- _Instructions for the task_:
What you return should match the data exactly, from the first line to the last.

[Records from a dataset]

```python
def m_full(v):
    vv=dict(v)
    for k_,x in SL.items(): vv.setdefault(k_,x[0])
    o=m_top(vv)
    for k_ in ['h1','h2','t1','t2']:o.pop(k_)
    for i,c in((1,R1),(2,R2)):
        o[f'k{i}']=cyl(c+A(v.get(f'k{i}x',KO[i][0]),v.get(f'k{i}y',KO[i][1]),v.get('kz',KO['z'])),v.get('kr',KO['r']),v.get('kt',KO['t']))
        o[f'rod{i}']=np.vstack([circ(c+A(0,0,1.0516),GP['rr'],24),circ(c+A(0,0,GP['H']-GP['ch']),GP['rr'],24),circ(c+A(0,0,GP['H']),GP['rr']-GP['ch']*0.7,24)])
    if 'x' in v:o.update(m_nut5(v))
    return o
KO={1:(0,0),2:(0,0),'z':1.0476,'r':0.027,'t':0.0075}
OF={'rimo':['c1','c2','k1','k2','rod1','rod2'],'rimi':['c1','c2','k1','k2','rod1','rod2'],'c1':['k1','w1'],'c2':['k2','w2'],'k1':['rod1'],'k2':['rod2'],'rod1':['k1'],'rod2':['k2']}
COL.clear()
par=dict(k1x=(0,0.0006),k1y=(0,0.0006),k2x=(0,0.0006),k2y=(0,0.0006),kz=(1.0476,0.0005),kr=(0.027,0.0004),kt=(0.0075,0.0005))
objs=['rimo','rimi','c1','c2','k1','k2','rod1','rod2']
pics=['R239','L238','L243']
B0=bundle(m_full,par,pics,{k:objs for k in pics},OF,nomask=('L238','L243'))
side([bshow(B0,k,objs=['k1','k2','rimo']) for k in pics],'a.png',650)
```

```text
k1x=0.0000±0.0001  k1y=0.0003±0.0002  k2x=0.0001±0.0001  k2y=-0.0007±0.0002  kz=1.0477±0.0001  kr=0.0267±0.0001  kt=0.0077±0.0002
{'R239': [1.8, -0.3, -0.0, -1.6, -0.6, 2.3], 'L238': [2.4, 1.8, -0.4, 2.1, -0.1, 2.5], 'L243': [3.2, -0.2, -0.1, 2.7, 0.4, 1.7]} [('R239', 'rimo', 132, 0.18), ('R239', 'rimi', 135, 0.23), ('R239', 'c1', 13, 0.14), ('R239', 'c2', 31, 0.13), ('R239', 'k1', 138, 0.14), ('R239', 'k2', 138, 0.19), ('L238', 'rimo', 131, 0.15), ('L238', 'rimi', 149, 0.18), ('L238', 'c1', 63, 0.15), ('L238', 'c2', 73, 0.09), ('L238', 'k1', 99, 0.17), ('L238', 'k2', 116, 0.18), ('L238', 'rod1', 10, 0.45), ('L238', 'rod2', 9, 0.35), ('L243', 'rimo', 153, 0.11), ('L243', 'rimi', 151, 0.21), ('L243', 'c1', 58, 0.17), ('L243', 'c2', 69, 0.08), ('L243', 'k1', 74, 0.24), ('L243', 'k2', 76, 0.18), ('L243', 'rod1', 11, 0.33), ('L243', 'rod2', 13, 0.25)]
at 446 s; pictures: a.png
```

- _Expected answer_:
```python
def m_full(v):
    vv=dict(v)
    for k_,x in SL.items(): vv.setdefault(k_,x[0])
    o=m_top(vv)
    for k_ in ['h1','h2','t1','t2']:o.pop(k_)
    for i,c in((1,R1),(2,R2)):
        o[f'k{i}']=cyl(c+A(v.get(f'k{i}x',KO[i][0]),v.get(f'k{i}y',KO[i][1]),v.get('kz',KO['z'])),v.get('kr',KO['r']),v.get('kt',KO['t']))
        o[f'rod{i}']=np.vstack([circ(c+A(0,0,1.0516),GP['rr'],24),circ(c+A(0,0,GP['H']-GP['ch']),GP['rr'],24),circ(c+A(0,0,GP['H']),GP['rr']-GP['ch']*0.7,24)])
    if 'x' in v:o.update(m_nut5(v))
    return o
KO={1:(0,0),2:(0,0),'z':1.0476,'r':0.027,'t':0.0075}
OF={'rimo':['c1','c2','k1','k2','rod1','rod2'],'rimi':['c1','c2','k1','k2','rod1','rod2'],'c1':['k1','w1'],'c2':['k2','w2'],'k1':['rod1'],'k2':['rod2'],'rod1':['k1'],'rod2':['k2']}
COL.clear()
par=dict(k1x=(0,0.0006),k1y=(0,0.0006),k2x=(0,0.0006),k2y=(0,0.0006),kz=(1.0476,0.0005),kr=(0.027,0.0004),kt=(0.0075,0.0005))
objs=['rimo','rimi','c1','c2','k1','k2','rod1','rod2']
pics=['R239','L238','L243']
B0=bundle(m_full,par,pics,{k:objs for k in pics},OF,nomask=('L238','L243'))
side([bshow(B0,k,objs=['k1','k2','rimo']) for k in pics],'a.png',650)
```

```text
k1x=0.0000±0.0001  k1y=0.0003±0.0002  k2x=0.0001±0.0001  k2y=-0.0007±0.0002  kz=1.0477±0.0001  kr=0.0267±0.0001  kt=0.0077±0.0002
{'R239': [1.8, -0.3, -0.0, -1.6, -0.6, 2.3], 'L238': [2.4, 1.8, -0.4, 2.1, -0.1, 2.5], 'L243': [3.2, -0.2, -0.1, 2.7, 0.4, 1.7]} [('R239', 'rimo', 132, 0.18), ('R239', 'rimi', 135, 0.23), ('R239', 'c1', 13, 0.14), ('R239', 'c2', 31, 0.13), ('R239', 'k1', 138, 0.14), ('R239', 'k2', 138, 0.19), ('L238', 'rimo', 131, 0.15), ('L238', 'rimi', 149, 0.18), ('L238', 'c1', 63, 0.15), ('L238', 'c2', 73, 0.09), ('L238', 'k1', 99, 0.17), ('L238', 'k2', 116, 0.18), ('L238', 'rod1', 10, 0.45), ('L238', 'rod2', 9, 0.35), ('L243', 'rimo', 153, 0.11), ('L243', 'rimi', 151, 0.21), ('L243', 'c1', 58, 0.17), ('L243', 'c2', 69, 0.08), ('L243', 'k1', 74, 0.24), ('L243', 'k2', 76, 0.18), ('L243', 'rod1', 11, 0.33), ('L243', 'rod2', 13, 0.25)]
at 446 s; pictures: a.png
```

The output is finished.